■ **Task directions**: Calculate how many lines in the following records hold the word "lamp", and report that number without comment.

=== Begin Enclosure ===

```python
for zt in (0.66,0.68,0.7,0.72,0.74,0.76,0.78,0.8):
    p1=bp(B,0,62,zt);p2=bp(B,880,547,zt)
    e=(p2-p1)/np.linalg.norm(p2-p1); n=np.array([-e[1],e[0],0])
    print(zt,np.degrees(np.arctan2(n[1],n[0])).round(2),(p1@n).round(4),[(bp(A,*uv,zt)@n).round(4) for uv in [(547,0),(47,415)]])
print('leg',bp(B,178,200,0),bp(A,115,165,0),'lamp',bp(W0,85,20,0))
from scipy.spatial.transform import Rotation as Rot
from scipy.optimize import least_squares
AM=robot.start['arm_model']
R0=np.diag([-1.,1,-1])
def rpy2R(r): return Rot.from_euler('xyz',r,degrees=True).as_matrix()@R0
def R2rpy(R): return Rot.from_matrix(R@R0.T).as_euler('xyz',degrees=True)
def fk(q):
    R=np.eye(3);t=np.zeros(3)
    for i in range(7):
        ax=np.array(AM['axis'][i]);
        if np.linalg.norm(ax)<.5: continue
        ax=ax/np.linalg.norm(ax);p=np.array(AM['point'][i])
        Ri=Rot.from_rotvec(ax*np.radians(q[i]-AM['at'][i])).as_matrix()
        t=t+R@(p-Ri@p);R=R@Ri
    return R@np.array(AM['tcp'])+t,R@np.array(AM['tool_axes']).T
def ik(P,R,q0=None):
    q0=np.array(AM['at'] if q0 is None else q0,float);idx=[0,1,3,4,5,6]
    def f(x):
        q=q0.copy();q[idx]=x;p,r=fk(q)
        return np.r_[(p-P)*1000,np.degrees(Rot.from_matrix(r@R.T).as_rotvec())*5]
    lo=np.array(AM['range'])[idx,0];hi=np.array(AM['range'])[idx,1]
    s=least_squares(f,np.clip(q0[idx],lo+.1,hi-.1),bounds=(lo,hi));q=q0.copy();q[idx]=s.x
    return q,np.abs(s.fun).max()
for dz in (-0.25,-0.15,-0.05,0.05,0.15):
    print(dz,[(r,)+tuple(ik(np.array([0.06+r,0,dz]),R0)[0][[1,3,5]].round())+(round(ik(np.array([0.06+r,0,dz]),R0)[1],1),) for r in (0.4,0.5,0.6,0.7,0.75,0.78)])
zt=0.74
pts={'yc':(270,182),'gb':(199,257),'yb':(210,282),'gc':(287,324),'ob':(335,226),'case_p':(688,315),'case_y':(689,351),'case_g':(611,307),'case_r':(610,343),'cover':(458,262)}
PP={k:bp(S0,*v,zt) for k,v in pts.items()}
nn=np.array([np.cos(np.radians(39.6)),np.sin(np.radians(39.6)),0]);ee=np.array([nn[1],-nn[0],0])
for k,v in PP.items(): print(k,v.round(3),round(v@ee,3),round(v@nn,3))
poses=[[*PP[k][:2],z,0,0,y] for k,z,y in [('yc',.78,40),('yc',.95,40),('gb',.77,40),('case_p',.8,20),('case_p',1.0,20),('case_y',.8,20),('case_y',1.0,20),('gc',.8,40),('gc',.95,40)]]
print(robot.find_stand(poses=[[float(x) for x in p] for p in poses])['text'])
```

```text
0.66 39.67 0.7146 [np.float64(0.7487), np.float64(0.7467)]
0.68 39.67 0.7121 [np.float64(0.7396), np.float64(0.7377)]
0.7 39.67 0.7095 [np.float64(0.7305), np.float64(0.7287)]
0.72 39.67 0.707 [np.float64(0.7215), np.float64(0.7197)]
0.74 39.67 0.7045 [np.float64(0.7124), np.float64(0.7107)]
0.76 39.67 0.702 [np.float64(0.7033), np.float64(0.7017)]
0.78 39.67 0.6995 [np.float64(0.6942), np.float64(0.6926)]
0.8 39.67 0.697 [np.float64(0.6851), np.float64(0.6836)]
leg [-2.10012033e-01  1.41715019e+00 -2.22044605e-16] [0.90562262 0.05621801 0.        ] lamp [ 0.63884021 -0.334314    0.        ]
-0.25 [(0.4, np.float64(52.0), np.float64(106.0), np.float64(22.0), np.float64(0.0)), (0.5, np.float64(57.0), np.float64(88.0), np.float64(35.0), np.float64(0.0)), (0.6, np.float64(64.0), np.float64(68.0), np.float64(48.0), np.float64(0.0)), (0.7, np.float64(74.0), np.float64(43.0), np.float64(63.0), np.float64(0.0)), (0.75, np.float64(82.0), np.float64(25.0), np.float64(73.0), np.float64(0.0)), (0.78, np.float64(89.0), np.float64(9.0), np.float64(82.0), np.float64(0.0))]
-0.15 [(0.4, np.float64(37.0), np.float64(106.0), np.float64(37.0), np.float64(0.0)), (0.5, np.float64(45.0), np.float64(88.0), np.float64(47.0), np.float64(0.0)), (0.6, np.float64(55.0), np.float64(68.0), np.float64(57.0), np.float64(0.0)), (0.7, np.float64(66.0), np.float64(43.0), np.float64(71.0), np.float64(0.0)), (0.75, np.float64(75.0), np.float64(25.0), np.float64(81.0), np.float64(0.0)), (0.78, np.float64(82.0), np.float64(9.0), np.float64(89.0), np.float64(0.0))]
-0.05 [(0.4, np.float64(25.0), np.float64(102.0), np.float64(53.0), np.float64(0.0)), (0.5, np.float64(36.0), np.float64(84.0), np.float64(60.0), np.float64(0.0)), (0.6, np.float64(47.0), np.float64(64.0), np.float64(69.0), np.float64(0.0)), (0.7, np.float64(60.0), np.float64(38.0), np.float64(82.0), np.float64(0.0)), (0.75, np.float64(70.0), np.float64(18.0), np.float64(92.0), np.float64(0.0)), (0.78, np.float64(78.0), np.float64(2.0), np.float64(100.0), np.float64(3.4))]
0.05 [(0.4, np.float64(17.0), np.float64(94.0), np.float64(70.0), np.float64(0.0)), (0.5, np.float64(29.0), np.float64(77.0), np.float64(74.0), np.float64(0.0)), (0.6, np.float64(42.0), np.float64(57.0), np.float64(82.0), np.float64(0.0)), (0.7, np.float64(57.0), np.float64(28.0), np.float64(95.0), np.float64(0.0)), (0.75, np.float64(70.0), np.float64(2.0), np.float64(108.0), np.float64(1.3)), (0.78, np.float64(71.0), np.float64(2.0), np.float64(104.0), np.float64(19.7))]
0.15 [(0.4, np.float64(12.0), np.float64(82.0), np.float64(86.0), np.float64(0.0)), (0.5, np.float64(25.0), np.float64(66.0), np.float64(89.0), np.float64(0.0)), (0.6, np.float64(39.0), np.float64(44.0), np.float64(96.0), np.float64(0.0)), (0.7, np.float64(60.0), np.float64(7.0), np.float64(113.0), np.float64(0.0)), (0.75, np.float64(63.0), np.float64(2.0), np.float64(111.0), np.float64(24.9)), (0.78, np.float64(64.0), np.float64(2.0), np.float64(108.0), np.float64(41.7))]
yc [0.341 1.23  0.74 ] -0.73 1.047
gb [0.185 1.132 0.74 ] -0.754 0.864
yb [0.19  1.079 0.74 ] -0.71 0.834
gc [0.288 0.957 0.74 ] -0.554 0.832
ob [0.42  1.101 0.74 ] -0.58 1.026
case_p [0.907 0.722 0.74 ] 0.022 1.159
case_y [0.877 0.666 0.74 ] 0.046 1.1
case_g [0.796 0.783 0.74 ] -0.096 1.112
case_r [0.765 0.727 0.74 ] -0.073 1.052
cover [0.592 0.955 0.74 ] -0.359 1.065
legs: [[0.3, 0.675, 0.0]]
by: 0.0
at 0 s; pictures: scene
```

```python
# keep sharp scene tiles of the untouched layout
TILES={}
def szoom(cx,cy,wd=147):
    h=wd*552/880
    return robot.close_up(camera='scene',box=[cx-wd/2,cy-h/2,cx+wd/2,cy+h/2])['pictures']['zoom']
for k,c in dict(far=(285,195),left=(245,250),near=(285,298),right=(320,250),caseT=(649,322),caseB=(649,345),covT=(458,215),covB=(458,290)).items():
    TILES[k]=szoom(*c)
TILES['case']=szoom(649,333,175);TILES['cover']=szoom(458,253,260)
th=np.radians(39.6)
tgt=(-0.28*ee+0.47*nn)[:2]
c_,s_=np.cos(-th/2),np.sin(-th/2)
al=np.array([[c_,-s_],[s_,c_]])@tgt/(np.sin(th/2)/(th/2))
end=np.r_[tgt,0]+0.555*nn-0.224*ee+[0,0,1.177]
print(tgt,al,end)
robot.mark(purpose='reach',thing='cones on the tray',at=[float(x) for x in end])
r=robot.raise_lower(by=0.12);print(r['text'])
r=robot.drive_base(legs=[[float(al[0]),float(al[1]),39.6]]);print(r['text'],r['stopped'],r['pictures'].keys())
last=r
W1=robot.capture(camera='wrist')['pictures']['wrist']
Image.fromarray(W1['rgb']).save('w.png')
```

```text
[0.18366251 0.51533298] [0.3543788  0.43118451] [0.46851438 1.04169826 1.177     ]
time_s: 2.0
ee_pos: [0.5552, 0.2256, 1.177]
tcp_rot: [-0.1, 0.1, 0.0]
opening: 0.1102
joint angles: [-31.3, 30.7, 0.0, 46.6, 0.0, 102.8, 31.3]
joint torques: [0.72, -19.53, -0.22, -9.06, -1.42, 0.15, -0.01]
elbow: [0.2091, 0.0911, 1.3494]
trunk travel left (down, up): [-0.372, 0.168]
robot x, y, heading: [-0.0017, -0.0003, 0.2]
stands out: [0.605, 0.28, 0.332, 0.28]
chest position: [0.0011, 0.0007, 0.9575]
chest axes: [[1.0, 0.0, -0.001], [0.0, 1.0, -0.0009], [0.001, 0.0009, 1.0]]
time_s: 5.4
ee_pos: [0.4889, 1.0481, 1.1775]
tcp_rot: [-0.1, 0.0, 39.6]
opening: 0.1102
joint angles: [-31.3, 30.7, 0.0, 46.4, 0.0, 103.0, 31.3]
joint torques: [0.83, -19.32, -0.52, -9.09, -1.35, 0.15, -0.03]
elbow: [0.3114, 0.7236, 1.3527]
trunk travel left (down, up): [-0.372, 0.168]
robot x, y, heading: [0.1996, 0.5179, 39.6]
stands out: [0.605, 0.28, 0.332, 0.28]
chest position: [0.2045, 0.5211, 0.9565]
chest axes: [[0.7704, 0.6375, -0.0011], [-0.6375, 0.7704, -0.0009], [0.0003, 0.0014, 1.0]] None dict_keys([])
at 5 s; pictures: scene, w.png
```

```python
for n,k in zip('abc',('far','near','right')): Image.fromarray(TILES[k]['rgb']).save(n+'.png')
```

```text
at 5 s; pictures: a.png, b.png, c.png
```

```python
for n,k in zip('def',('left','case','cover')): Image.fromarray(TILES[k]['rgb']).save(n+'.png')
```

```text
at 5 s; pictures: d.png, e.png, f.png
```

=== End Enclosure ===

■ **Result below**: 2